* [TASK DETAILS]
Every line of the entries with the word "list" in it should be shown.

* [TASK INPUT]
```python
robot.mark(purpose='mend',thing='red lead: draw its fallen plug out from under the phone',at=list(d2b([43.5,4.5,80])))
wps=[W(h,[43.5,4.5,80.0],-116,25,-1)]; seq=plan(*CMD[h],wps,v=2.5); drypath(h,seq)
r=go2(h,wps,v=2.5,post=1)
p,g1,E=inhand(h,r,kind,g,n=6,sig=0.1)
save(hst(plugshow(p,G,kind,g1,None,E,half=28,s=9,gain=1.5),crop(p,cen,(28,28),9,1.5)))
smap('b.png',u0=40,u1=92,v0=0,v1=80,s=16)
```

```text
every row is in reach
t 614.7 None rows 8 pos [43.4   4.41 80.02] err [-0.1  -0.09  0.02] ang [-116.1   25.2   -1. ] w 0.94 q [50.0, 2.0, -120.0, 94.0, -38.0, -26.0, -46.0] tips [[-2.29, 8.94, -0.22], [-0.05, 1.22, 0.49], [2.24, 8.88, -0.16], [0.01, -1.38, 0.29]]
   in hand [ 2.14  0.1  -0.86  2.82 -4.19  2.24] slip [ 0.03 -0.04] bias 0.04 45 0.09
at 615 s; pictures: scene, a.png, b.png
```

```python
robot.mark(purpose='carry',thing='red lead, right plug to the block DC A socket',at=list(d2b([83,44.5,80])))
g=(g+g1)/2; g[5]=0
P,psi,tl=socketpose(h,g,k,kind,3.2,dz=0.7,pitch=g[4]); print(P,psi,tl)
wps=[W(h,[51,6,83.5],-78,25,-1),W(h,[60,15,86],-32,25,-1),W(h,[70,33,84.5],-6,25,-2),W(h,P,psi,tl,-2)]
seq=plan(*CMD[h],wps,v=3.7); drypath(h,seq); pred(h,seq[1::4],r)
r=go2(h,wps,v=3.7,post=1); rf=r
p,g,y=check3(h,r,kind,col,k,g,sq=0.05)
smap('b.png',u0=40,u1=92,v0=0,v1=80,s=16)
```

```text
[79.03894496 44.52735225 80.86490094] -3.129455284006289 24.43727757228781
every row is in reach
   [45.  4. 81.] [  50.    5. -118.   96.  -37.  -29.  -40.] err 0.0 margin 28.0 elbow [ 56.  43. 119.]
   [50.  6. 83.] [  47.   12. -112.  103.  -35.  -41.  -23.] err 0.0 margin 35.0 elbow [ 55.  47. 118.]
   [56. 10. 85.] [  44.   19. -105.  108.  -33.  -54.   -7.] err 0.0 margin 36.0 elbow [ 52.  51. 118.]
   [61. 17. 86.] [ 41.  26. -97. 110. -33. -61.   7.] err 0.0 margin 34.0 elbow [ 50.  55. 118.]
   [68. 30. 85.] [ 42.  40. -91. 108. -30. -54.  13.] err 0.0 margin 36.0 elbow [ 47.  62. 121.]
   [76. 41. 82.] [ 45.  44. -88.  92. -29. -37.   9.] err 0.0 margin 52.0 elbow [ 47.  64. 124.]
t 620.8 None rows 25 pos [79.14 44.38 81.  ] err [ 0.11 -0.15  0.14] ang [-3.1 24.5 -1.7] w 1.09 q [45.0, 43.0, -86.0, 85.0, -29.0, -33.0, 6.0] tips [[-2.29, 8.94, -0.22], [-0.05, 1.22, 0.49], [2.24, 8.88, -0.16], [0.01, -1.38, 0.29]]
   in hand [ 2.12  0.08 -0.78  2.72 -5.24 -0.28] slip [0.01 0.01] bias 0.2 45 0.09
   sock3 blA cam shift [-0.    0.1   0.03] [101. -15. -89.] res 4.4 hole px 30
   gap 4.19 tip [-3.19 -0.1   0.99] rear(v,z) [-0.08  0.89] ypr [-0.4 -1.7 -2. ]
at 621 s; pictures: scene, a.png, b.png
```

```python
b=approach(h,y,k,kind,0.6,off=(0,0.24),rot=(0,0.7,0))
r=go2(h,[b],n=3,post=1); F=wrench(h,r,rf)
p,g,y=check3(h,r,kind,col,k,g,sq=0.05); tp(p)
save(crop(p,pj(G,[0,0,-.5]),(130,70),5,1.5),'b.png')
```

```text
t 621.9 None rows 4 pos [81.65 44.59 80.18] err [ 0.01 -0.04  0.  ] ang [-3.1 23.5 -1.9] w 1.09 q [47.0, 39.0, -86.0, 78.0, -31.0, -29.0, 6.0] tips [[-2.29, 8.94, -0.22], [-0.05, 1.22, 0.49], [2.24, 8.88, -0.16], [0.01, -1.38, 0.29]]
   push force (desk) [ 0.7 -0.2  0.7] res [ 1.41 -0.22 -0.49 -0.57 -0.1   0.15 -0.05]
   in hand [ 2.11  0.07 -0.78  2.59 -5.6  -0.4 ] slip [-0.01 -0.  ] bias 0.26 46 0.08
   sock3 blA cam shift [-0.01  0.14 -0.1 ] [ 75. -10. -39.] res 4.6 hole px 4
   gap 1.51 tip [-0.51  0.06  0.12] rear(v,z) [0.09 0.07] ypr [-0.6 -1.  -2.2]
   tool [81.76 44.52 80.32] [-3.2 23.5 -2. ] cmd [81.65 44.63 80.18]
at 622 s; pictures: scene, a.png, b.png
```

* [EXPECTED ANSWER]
robot.mark(purpose='mend',thing='red lead: draw its fallen plug out from under the phone',at=list(d2b([43.5,4.5,80])))
robot.mark(purpose='carry',thing='red lead, right plug to the block DC A socket',at=list(d2b([83,44.5,80])))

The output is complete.